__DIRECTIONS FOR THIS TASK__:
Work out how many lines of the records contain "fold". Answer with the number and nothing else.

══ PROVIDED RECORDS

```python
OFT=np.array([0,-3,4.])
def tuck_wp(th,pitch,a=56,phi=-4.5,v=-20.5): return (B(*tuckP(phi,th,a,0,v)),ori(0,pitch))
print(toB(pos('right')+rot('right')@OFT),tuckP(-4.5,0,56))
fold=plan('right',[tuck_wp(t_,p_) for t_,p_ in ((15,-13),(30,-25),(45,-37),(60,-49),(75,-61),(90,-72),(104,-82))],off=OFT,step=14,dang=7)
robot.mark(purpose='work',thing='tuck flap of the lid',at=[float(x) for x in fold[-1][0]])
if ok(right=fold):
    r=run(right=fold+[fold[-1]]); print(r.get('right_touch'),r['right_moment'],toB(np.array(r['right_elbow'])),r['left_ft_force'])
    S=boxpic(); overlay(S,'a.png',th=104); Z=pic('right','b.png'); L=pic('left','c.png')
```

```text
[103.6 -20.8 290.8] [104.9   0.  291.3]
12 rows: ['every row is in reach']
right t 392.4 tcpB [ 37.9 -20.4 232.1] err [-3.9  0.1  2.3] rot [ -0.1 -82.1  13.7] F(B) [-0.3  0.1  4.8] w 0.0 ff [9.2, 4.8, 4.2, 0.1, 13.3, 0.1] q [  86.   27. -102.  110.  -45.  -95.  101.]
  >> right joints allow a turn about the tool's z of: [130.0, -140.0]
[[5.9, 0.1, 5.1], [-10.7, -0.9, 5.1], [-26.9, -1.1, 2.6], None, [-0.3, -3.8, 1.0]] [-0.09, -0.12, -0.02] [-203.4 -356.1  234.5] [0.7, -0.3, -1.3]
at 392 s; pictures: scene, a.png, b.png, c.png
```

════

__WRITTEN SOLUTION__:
4